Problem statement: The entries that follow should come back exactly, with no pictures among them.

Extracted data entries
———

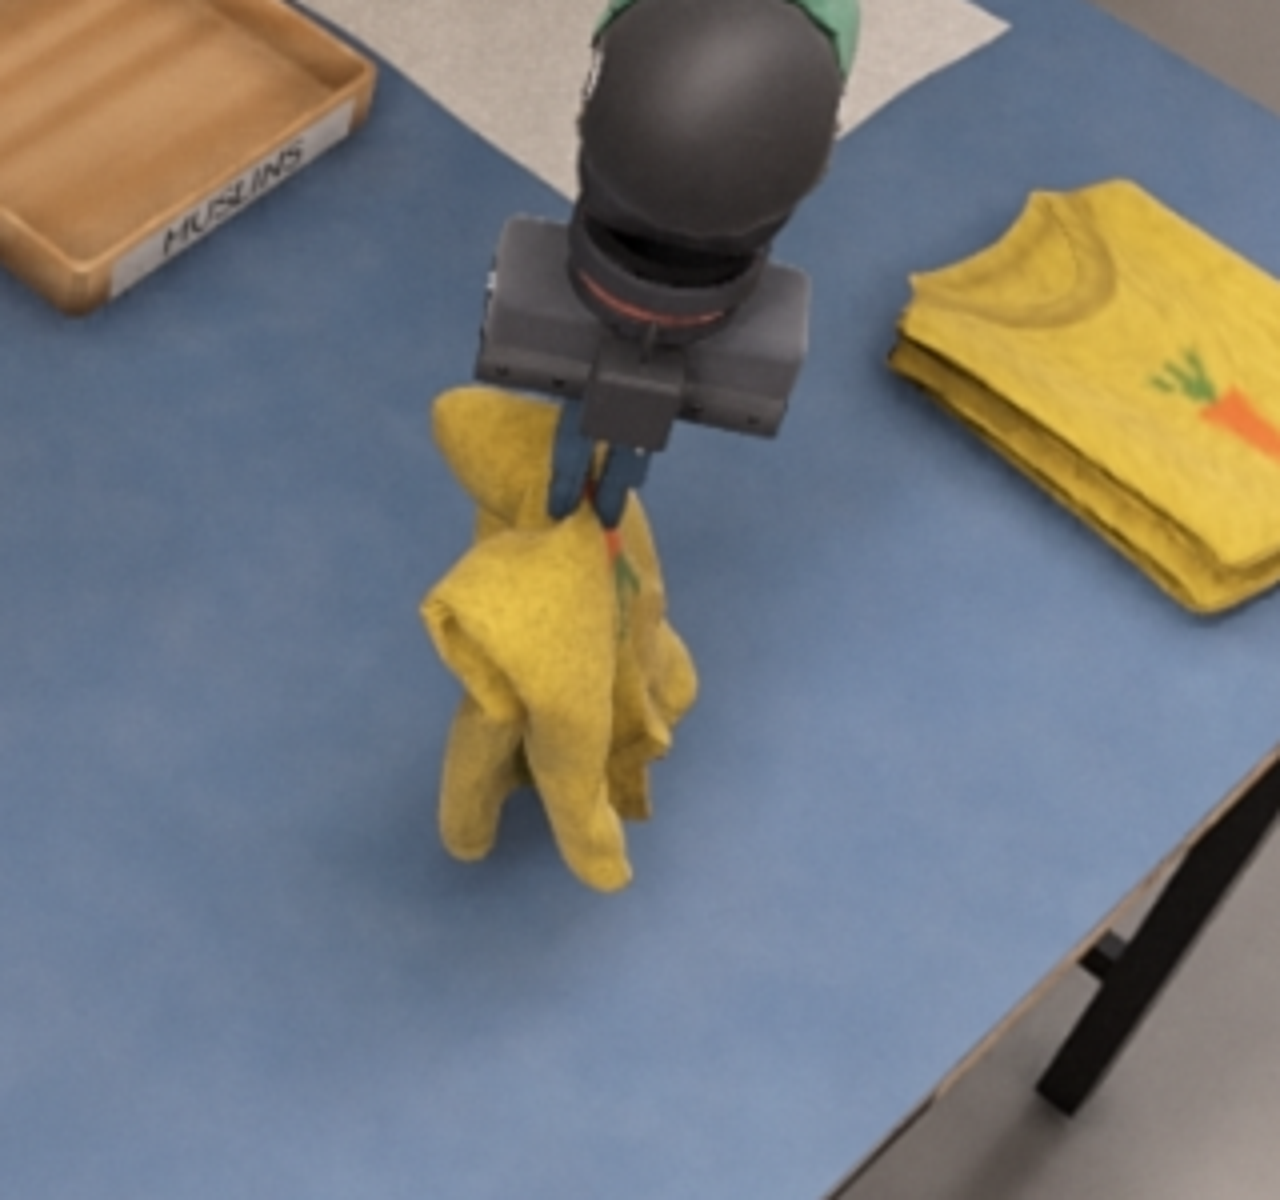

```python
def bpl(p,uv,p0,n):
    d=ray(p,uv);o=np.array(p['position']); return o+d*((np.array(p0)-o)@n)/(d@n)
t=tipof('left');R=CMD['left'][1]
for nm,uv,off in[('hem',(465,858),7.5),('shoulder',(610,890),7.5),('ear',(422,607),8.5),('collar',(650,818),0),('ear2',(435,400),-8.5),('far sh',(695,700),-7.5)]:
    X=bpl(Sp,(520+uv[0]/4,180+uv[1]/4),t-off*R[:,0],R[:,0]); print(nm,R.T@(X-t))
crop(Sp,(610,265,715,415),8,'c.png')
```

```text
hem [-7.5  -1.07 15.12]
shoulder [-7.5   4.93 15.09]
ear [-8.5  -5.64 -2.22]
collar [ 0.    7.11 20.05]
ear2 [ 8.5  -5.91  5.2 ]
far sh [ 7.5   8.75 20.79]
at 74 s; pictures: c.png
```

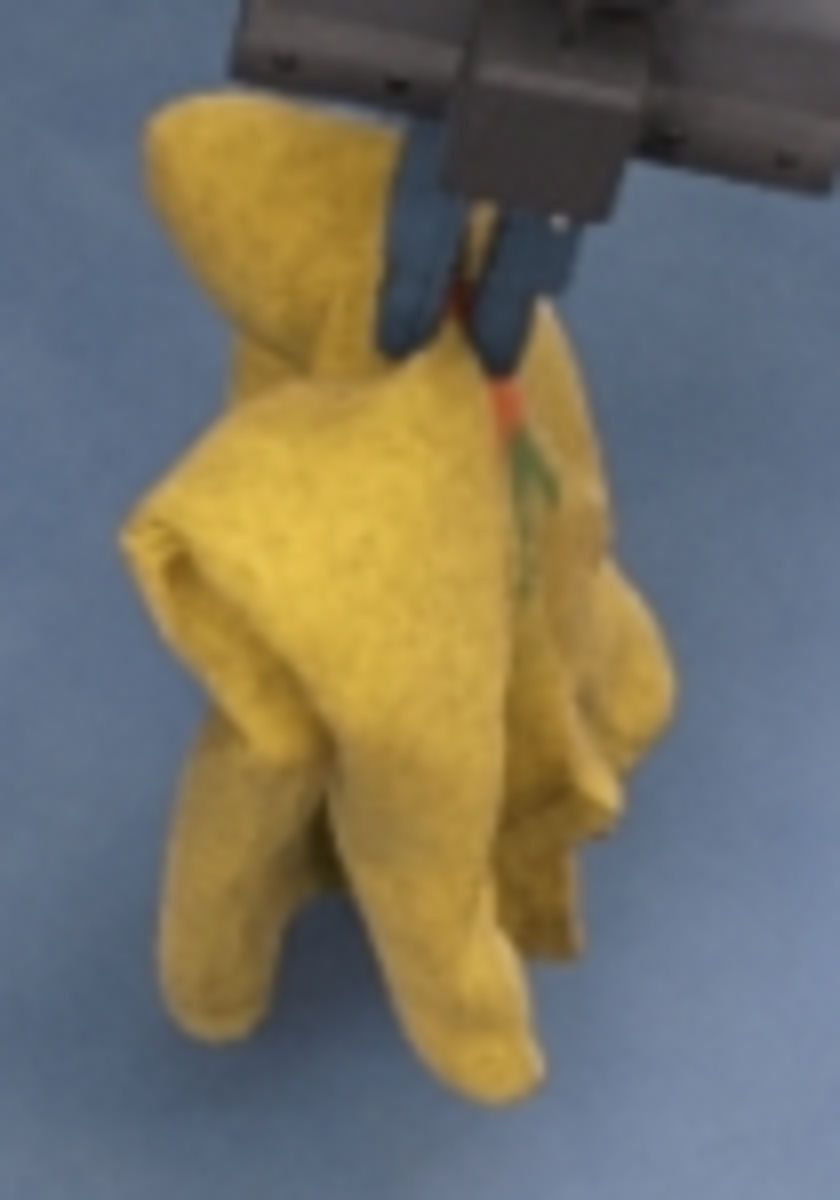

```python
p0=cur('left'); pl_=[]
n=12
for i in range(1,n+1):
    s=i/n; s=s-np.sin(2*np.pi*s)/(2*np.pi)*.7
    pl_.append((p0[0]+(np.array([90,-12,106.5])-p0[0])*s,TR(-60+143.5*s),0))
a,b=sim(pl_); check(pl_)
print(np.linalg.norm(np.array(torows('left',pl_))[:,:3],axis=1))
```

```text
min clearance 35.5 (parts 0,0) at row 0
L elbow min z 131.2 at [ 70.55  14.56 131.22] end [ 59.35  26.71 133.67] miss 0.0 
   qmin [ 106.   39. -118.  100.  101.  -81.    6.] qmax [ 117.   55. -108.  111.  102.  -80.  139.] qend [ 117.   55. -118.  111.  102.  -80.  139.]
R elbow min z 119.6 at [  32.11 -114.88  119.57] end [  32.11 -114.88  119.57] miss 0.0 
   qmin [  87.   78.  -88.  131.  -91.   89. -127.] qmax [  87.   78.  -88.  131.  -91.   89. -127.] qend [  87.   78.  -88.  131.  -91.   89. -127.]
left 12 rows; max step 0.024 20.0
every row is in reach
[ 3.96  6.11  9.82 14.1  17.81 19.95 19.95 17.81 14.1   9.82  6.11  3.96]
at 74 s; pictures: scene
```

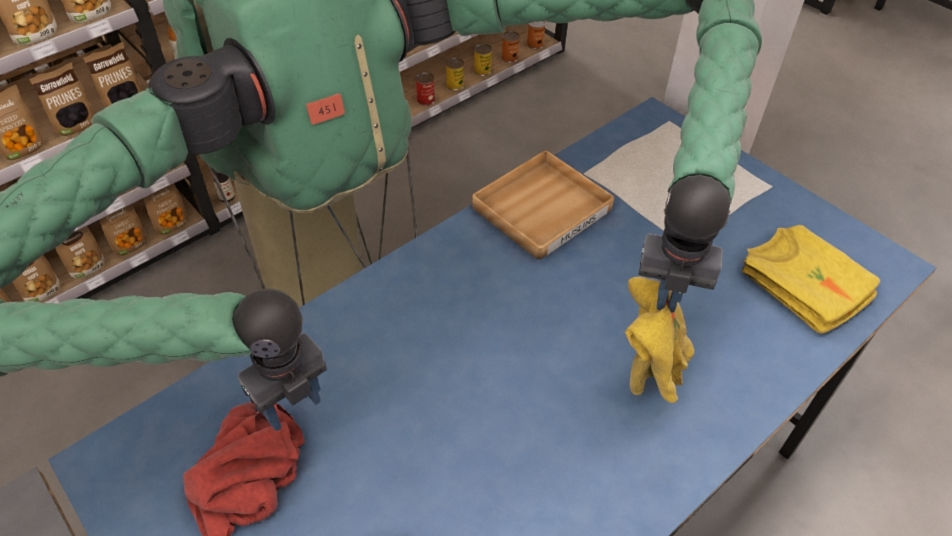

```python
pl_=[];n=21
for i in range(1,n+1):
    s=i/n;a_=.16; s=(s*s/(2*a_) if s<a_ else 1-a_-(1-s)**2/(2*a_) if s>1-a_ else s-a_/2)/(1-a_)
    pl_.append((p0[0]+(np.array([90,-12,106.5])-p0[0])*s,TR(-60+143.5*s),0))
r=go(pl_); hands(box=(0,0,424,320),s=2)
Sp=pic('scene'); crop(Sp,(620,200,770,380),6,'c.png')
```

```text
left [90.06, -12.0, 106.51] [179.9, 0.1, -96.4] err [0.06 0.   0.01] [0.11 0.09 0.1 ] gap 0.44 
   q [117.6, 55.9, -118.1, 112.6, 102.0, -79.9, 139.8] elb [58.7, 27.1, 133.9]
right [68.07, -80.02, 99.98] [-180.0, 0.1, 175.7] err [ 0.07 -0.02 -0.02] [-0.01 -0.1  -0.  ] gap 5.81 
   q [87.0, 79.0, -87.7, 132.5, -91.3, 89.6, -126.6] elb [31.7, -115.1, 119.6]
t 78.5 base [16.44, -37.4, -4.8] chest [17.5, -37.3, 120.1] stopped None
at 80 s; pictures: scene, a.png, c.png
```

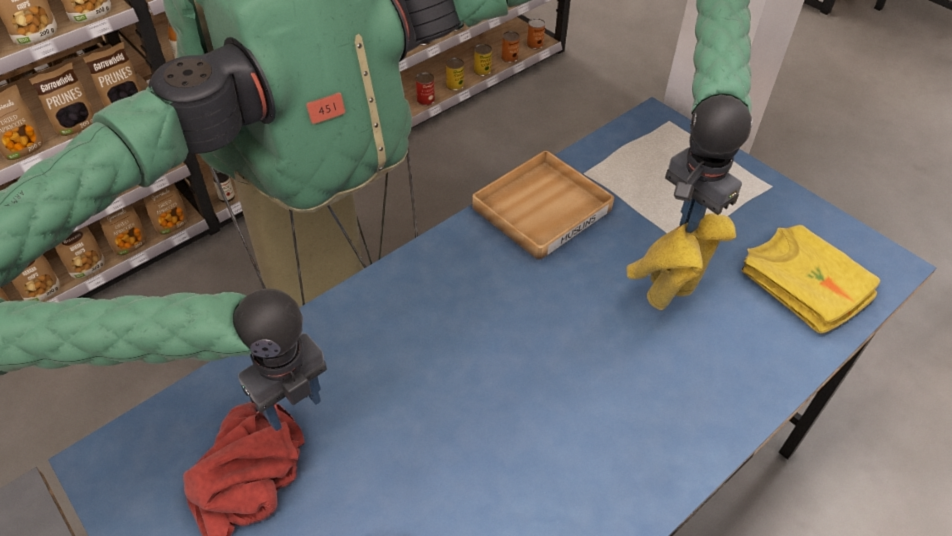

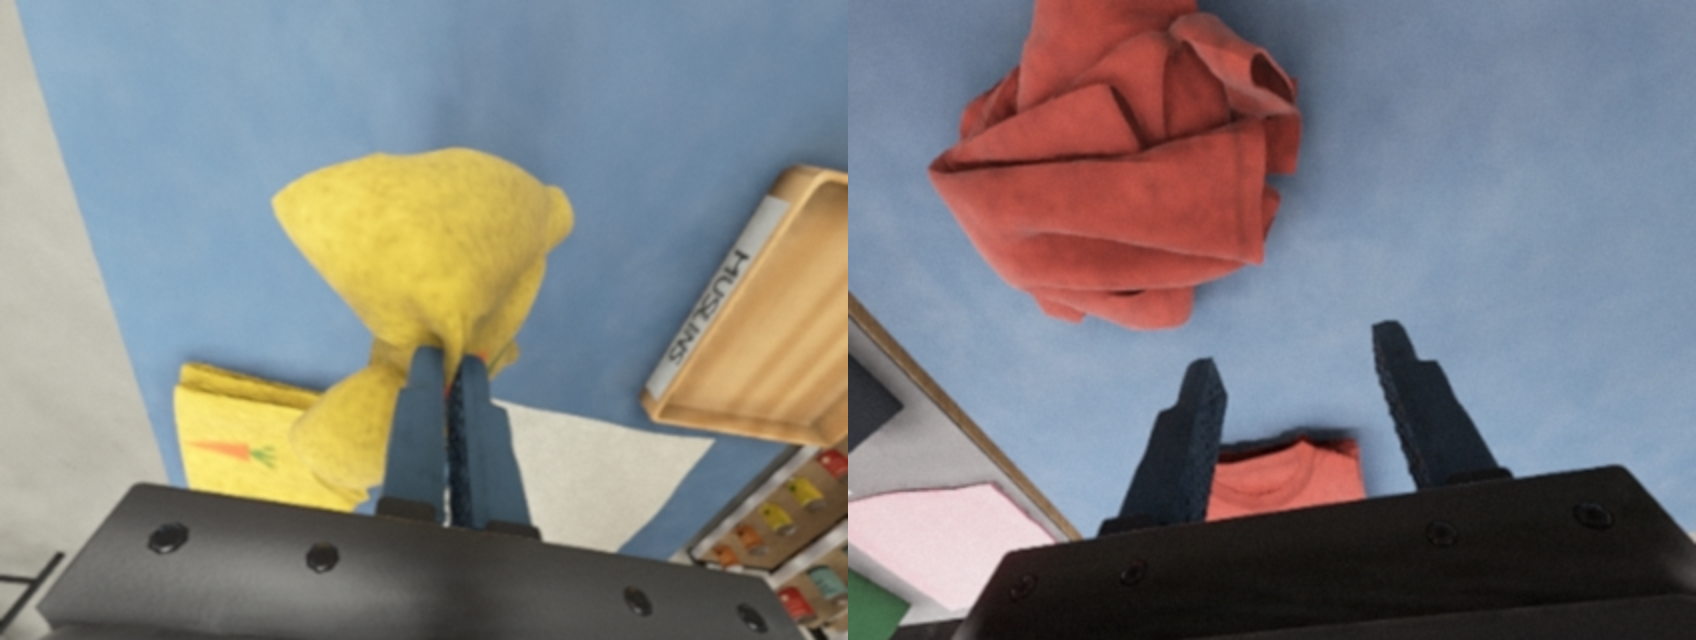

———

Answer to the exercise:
```python
def bpl(p,uv,p0,n):
    d=ray(p,uv);o=np.array(p['position']); return o+d*((np.array(p0)-o)@n)/(d@n)
t=tipof('left');R=CMD['left'][1]
for nm,uv,off in[('hem',(465,858),7.5),('shoulder',(610,890),7.5),('ear',(422,607),8.5),('collar',(650,818),0),('ear2',(435,400),-8.5),('far sh',(695,700),-7.5)]:
    X=bpl(Sp,(520+uv[0]/4,180+uv[1]/4),t-off*R[:,0],R[:,0]); print(nm,R.T@(X-t))
crop(Sp,(610,265,715,415),8,'c.png')
```

```text
hem [-7.5  -1.07 15.12]
shoulder [-7.5   4.93 15.09]
ear [-8.5  -5.64 -2.22]
collar [ 0.    7.11 20.05]
ear2 [ 8.5  -5.91  5.2 ]
far sh [ 7.5   8.75 20.79]
at 74 s; pictures: c.png
```


```python
p0=cur('left'); pl_=[]
n=12
for i in range(1,n+1):
    s=i/n; s=s-np.sin(2*np.pi*s)/(2*np.pi)*.7
    pl_.append((p0[0]+(np.array([90,-12,106.5])-p0[0])*s,TR(-60+143.5*s),0))
a,b=sim(pl_); check(pl_)
print(np.linalg.norm(np.array(torows('left',pl_))[:,:3],axis=1))
```

```text
min clearance 35.5 (parts 0,0) at row 0
L elbow min z 131.2 at [ 70.55  14.56 131.22] end [ 59.35  26.71 133.67] miss 0.0 
   qmin [ 106.   39. -118.  100.  101.  -81.    6.] qmax [ 117.   55. -108.  111.  102.  -80.  139.] qend [ 117.   55. -118.  111.  102.  -80.  139.]
R elbow min z 119.6 at [  32.11 -114.88  119.57] end [  32.11 -114.88  119.57] miss 0.0 
   qmin [  87.   78.  -88.  131.  -91.   89. -127.] qmax [  87.   78.  -88.  131.  -91.   89. -127.] qend [  87.   78.  -88.  131.  -91.   89. -127.]
left 12 rows; max step 0.024 20.0
every row is in reach
[ 3.96  6.11  9.82 14.1  17.81 19.95 19.95 17.81 14.1   9.82  6.11  3.96]
at 74 s; pictures: scene
```


```python
pl_=[];n=21
for i in range(1,n+1):
    s=i/n;a_=.16; s=(s*s/(2*a_) if s<a_ else 1-a_-(1-s)**2/(2*a_) if s>1-a_ else s-a_/2)/(1-a_)
    pl_.append((p0[0]+(np.array([90,-12,106.5])-p0[0])*s,TR(-60+143.5*s),0))
r=go(pl_); hands(box=(0,0,424,320),s=2)
Sp=pic('scene'); crop(Sp,(620,200,770,380),6,'c.png')
```

```text
left [90.06, -12.0, 106.51] [179.9, 0.1, -96.4] err [0.06 0.   0.01] [0.11 0.09 0.1 ] gap 0.44 
   q [117.6, 55.9, -118.1, 112.6, 102.0, -79.9, 139.8] elb [58.7, 27.1, 133.9]
right [68.07, -80.02, 99.98] [-180.0, 0.1, 175.7] err [ 0.07 -0.02 -0.02] [-0.01 -0.1  -0.  ] gap 5.81 
   q [87.0, 79.0, -87.7, 132.5, -91.3, 89.6, -126.6] elb [31.7, -115.1, 119.6]
t 78.5 base [16.44, -37.4, -4.8] chest [17.5, -37.3, 120.1] stopped None
at 80 s; pictures: scene, a.png, c.png
```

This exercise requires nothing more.